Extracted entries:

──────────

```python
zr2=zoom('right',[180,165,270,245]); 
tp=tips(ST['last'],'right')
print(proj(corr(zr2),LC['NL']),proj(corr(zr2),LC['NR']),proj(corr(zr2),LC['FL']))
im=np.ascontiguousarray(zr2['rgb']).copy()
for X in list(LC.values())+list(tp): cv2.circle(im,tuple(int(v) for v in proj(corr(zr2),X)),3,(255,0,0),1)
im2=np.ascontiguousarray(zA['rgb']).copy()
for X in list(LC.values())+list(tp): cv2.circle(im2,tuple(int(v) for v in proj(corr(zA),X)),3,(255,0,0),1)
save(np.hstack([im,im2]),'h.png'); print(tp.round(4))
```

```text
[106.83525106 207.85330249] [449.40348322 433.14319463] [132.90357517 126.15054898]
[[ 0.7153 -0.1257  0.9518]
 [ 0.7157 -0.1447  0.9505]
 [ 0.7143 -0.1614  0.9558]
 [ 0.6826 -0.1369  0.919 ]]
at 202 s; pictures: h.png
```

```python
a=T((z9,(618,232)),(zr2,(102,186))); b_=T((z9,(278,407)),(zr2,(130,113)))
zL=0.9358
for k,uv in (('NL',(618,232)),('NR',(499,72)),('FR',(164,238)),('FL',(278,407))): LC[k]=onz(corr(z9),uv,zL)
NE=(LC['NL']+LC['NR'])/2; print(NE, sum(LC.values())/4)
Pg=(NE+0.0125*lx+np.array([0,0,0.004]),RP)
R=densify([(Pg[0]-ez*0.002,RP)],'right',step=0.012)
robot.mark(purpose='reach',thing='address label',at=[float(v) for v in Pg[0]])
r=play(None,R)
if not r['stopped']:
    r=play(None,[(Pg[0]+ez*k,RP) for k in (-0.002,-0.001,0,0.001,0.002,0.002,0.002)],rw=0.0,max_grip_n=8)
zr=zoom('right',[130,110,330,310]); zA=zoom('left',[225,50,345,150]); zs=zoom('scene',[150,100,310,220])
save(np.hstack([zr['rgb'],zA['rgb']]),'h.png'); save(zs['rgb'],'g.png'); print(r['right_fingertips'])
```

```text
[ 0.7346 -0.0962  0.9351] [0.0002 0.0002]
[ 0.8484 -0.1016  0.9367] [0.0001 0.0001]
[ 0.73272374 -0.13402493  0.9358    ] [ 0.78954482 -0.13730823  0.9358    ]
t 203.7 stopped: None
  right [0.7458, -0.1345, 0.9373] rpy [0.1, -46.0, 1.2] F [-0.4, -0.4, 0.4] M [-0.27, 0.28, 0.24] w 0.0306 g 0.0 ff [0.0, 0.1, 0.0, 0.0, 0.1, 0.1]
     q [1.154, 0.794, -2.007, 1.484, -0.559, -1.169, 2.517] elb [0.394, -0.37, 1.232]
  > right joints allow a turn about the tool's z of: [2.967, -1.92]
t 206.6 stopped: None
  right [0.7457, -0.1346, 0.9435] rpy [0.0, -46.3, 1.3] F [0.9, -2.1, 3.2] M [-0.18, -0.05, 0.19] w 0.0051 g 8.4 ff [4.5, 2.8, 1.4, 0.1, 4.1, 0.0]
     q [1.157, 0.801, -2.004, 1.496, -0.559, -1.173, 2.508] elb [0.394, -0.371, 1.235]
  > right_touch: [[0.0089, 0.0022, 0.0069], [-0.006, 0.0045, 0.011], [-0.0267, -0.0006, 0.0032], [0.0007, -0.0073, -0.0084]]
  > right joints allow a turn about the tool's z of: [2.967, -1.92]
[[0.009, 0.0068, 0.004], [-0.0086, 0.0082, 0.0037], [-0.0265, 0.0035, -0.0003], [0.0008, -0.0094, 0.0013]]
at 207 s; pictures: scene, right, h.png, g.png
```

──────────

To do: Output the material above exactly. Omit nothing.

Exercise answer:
```python
zr2=zoom('right',[180,165,270,245]); 
tp=tips(ST['last'],'right')
print(proj(corr(zr2),LC['NL']),proj(corr(zr2),LC['NR']),proj(corr(zr2),LC['FL']))
im=np.ascontiguousarray(zr2['rgb']).copy()
for X in list(LC.values())+list(tp): cv2.circle(im,tuple(int(v) for v in proj(corr(zr2),X)),3,(255,0,0),1)
im2=np.ascontiguousarray(zA['rgb']).copy()
for X in list(LC.values())+list(tp): cv2.circle(im2,tuple(int(v) for v in proj(corr(zA),X)),3,(255,0,0),1)
save(np.hstack([im,im2]),'h.png'); print(tp.round(4))
```

```text
[106.83525106 207.85330249] [449.40348322 433.14319463] [132.90357517 126.15054898]
[[ 0.7153 -0.1257  0.9518]
 [ 0.7157 -0.1447  0.9505]
 [ 0.7143 -0.1614  0.9558]
 [ 0.6826 -0.1369  0.919 ]]
at 202 s; pictures: h.png
```

```python
a=T((z9,(618,232)),(zr2,(102,186))); b_=T((z9,(278,407)),(zr2,(130,113)))
zL=0.9358
for k,uv in (('NL',(618,232)),('NR',(499,72)),('FR',(164,238)),('FL',(278,407))): LC[k]=onz(corr(z9),uv,zL)
NE=(LC['NL']+LC['NR'])/2; print(NE, sum(LC.values())/4)
Pg=(NE+0.0125*lx+np.array([0,0,0.004]),RP)
R=densify([(Pg[0]-ez*0.002,RP)],'right',step=0.012)
robot.mark(purpose='reach',thing='address label',at=[float(v) for v in Pg[0]])
r=play(None,R)
if not r['stopped']:
    r=play(None,[(Pg[0]+ez*k,RP) for k in (-0.002,-0.001,0,0.001,0.002,0.002,0.002)],rw=0.0,max_grip_n=8)
zr=zoom('right',[130,110,330,310]); zA=zoom('left',[225,50,345,150]); zs=zoom('scene',[150,100,310,220])
save(np.hstack([zr['rgb'],zA['rgb']]),'h.png'); save(zs['rgb'],'g.png'); print(r['right_fingertips'])
```

```text
[ 0.7346 -0.0962  0.9351] [0.0002 0.0002]
[ 0.8484 -0.1016  0.9367] [0.0001 0.0001]
[ 0.73272374 -0.13402493  0.9358    ] [ 0.78954482 -0.13730823  0.9358    ]
t 203.7 stopped: None
  right [0.7458, -0.1345, 0.9373] rpy [0.1, -46.0, 1.2] F [-0.4, -0.4, 0.4] M [-0.27, 0.28, 0.24] w 0.0306 g 0.0 ff [0.0, 0.1, 0.0, 0.0, 0.1, 0.1]
     q [1.154, 0.794, -2.007, 1.484, -0.559, -1.169, 2.517] elb [0.394, -0.37, 1.232]
  > right joints allow a turn about the tool's z of: [2.967, -1.92]
t 206.6 stopped: None
  right [0.7457, -0.1346, 0.9435] rpy [0.0, -46.3, 1.3] F [0.9, -2.1, 3.2] M [-0.18, -0.05, 0.19] w 0.0051 g 8.4 ff [4.5, 2.8, 1.4, 0.1, 4.1, 0.0]
     q [1.157, 0.801, -2.004, 1.496, -0.559, -1.173, 2.508] elb [0.394, -0.371, 1.235]
  > right_touch: [[0.0089, 0.0022, 0.0069], [-0.006, 0.0045, 0.011], [-0.0267, -0.0006, 0.0032], [0.0007, -0.0073, -0.0084]]
  > right joints allow a turn about the tool's z of: [2.967, -1.92]
[[0.009, 0.0068, 0.004], [-0.0086, 0.0082, 0.0037], [-0.0265, 0.0035, -0.0003], [0.0008, -0.0094, 0.0013]]
at 207 s; pictures: scene, right, h.png, g.png
```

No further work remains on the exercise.